Ari Schwantes é natural de Lages/SC, tem 61 anos e 43 de volante, sempre como autônomo e concorda que é a mais pura verdade que faltam bons motoristas nas estradas. Acredita que em pouco tempo as empresas terão muitas dificuldades para empregar gente, pois a maioria dos jovens prefere outro tipo de trabalho. E os que querem ser motoristas têm de atender muitas exigências, a começar pela necessidade de experiência. Lembra que hoje o frete está baixo pelo excesso de caminhões no trecho, mas ninguém pensa no motorista ou no preparo técnico.
Schwantes pensa que seria uma saída o governo e as grandes empresas de transportes se unirem no preparo profissional das novas gerações de motoristas, ensinando-as a dirigir com segurança, a calcular custos de fretes e como se apresentarem frente a um cliente e mesmo como agir em situações de emergência. “Fazer com que a profissão de motorista de caminhão fosse mais valorizada e melhor remunerada”, acrescenta.
Para o carreteiro Gilmar Lana, 54 anos e 33 de estrada, o nível dos motoristas brasileiros está piorando, com muita irresponsabilidade e desobediência às regras de trânsito. Não se vê incentivo para os jovens entrarem nessa profissão para suprir as vagas que estão surgindo em todas as partes do País. “Faltam bons motoristas, é verdade, mas quem pode investir em cursos, se preparar, se atualizar e no fim ganhar um salário que mal dá para viver?”, questiona.
Natural de Santa Catarina, Gilmar Lana mora com a família e tem dois filhos que trabalham como motoboys. “Eles ganham mais do que eu, trabalhando apenas na cidade e com horário reduzido”, desabafa. “Acho que as empresas deveriam criar escolas e formar seus motoristas, dar incentivo aos jovens, pois não adianta tantos caminhões novos sem motoristas capacitados”.
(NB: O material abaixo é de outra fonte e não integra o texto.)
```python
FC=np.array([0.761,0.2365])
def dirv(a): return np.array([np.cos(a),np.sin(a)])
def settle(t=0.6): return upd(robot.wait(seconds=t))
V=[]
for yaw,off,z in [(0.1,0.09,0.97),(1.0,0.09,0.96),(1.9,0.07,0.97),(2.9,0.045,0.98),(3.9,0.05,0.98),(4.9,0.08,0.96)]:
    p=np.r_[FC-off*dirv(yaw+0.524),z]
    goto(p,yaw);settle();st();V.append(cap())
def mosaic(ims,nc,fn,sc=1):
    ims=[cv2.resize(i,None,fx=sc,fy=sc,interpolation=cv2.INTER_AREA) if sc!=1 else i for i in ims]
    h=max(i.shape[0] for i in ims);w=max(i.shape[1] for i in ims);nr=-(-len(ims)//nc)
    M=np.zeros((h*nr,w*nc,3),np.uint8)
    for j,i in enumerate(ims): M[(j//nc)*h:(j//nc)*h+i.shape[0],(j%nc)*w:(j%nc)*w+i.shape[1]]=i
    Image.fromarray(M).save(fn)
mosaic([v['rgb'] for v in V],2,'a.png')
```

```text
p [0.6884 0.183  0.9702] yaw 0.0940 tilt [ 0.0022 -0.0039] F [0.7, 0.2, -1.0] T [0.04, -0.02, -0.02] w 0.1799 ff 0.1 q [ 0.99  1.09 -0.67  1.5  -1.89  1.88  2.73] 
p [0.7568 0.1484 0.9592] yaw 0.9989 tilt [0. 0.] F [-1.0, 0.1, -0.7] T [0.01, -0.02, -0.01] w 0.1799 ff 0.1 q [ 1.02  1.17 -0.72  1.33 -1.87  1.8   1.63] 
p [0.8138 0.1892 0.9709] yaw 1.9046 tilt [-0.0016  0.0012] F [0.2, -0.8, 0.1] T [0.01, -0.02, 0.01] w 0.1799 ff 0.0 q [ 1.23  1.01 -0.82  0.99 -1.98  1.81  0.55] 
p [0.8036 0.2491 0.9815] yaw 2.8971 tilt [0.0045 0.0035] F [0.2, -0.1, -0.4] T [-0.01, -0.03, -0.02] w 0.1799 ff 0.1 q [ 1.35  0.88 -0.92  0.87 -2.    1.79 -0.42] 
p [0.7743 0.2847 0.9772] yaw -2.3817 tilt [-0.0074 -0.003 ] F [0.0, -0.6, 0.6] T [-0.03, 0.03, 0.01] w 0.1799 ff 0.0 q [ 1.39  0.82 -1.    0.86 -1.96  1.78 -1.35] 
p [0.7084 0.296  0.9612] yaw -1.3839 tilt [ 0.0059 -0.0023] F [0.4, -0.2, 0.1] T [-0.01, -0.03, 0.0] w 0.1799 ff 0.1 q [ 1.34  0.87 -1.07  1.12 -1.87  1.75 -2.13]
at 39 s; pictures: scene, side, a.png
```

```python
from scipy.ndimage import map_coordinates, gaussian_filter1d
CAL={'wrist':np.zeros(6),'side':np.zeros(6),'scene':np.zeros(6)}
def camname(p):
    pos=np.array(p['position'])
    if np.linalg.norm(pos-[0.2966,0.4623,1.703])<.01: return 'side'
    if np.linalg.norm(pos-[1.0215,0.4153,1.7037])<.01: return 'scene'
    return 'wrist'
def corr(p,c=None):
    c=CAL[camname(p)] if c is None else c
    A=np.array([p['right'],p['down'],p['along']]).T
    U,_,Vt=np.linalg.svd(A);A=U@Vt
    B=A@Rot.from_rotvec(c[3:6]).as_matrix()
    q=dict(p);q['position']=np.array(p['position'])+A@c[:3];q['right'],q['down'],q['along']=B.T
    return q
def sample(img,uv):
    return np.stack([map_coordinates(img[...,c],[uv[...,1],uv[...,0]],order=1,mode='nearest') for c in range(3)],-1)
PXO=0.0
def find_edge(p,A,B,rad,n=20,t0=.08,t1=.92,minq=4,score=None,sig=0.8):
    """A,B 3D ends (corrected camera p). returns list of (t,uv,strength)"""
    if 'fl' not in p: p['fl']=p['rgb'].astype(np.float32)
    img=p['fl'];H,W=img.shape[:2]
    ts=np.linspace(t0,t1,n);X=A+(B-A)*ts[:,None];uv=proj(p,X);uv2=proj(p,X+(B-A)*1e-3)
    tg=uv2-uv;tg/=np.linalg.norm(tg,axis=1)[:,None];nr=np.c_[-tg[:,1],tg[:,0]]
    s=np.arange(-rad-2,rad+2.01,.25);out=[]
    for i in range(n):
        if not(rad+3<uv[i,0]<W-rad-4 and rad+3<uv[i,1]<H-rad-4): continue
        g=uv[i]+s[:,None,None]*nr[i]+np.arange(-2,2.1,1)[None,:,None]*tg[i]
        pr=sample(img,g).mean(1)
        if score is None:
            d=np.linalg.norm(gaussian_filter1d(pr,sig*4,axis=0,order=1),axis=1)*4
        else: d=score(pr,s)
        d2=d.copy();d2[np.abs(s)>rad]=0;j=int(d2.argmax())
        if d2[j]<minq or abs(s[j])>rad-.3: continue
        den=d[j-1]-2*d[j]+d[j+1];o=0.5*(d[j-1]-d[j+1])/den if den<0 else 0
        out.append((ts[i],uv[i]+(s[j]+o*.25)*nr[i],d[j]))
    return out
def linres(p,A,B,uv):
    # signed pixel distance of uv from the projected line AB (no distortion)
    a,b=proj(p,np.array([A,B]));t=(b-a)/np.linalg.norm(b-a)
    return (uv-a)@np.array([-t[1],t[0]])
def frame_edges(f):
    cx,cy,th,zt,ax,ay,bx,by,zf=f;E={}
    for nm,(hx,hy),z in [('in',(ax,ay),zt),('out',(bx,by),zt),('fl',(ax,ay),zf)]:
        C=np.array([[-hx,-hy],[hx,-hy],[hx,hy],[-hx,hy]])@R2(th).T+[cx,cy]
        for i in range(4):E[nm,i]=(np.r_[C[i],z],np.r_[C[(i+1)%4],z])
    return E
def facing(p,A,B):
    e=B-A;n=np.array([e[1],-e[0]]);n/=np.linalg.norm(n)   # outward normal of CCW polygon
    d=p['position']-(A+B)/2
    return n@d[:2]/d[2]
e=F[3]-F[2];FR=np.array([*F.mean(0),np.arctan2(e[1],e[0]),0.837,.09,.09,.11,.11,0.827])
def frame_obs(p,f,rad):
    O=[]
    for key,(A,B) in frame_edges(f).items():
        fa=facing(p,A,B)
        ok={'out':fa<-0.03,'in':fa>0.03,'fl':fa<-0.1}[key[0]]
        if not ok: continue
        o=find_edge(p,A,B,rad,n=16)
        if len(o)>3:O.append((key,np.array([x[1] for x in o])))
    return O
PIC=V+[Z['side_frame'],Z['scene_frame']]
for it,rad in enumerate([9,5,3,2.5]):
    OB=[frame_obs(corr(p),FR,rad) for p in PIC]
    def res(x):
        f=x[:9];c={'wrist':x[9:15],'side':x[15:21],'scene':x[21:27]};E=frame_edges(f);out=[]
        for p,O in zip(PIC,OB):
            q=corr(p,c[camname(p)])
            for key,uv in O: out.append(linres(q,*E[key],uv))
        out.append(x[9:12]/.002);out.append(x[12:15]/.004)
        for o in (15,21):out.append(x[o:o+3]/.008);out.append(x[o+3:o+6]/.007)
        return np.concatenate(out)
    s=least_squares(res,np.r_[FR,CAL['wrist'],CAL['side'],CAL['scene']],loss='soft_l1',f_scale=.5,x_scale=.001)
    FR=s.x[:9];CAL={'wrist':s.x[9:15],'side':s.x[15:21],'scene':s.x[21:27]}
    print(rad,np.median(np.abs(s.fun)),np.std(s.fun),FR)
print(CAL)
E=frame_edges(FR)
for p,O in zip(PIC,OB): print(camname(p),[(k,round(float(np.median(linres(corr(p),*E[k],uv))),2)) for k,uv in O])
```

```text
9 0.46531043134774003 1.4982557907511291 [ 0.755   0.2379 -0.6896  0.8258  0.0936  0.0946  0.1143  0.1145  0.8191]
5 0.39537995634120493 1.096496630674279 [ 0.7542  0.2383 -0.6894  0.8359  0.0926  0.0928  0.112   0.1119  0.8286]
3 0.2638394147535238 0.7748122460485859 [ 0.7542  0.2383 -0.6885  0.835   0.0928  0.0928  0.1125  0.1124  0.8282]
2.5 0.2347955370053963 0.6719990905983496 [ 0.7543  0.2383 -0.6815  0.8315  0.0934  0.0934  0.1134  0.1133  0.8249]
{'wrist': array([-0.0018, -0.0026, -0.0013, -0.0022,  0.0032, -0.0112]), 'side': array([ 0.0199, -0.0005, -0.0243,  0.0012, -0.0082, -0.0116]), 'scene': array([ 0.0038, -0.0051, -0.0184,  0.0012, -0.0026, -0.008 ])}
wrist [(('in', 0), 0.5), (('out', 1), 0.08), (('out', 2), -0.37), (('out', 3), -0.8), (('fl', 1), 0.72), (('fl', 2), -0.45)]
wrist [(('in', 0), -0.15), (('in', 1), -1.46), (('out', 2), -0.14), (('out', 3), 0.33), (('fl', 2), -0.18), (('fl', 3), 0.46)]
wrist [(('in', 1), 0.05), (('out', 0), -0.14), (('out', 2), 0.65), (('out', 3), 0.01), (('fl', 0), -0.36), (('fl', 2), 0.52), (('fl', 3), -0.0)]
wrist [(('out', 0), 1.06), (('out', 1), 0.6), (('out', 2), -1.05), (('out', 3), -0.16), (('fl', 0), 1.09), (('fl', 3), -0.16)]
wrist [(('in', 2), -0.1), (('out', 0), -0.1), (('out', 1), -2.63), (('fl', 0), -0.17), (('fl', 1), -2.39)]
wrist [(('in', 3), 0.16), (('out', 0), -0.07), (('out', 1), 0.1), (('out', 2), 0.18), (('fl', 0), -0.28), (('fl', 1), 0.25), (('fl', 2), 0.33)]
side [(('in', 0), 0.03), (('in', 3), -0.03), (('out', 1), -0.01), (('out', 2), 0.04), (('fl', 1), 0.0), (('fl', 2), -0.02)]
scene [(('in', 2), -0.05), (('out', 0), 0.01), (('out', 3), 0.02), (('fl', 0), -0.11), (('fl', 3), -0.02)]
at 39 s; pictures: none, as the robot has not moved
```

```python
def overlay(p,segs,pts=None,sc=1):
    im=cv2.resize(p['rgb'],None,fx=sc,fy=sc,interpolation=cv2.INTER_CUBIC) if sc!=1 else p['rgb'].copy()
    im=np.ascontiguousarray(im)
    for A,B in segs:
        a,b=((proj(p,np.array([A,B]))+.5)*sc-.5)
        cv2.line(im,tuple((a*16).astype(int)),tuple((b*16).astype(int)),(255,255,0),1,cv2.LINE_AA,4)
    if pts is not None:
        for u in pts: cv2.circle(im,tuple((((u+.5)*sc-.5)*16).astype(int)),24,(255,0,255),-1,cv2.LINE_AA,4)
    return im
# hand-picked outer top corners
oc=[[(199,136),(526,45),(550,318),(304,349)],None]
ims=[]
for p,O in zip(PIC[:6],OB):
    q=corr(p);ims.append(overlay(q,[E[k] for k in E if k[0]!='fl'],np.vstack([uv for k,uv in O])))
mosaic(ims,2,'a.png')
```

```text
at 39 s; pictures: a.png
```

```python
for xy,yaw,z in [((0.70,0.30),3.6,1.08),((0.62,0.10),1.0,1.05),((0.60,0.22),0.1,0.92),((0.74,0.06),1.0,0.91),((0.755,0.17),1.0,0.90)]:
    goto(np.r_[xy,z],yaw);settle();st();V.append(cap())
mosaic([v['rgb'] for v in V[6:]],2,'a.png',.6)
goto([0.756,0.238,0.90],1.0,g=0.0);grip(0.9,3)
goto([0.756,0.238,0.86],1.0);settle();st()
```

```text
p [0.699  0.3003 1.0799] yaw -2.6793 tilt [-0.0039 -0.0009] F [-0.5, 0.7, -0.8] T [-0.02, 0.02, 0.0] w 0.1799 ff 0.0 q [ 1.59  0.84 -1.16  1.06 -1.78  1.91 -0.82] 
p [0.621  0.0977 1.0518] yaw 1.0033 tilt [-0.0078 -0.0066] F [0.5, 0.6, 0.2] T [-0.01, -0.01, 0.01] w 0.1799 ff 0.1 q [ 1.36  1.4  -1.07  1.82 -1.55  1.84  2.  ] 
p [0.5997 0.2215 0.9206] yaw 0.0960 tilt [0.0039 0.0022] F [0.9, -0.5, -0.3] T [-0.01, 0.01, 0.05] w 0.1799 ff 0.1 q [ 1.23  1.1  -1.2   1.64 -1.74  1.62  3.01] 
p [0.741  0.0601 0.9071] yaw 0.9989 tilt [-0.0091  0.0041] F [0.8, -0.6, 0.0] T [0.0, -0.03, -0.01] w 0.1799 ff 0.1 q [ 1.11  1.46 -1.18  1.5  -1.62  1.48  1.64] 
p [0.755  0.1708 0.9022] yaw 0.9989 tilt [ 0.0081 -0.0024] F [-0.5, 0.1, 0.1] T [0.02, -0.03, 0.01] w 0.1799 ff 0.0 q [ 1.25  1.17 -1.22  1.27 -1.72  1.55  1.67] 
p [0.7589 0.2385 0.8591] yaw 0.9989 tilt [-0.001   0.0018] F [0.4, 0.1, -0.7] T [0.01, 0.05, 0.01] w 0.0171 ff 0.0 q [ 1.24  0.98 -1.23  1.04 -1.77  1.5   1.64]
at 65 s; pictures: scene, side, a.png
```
Apressado, Willian Rossini, 22 anos e seis meses de direção, salta da boleia do caminhão do pai para acertar detalhes do próximo frete. Conta que gosta de caminhão desde pequeno e decidiu seguir a atividade do pai. Foi advertido sobre os riscos de se tornar estradeiro, mas não teve jeito. Está há pouco tempo no trecho, mas garante que é feliz e está pronto para enfrentar as eventuais vicissitudes que surgirem. Tem um irmão com 10 anos de idade igualmente “louco” por caminhões, e que, certamente, também será carreteiro, afinal, os jovens precisam ocupar os lugares dos que estão saindo, garante.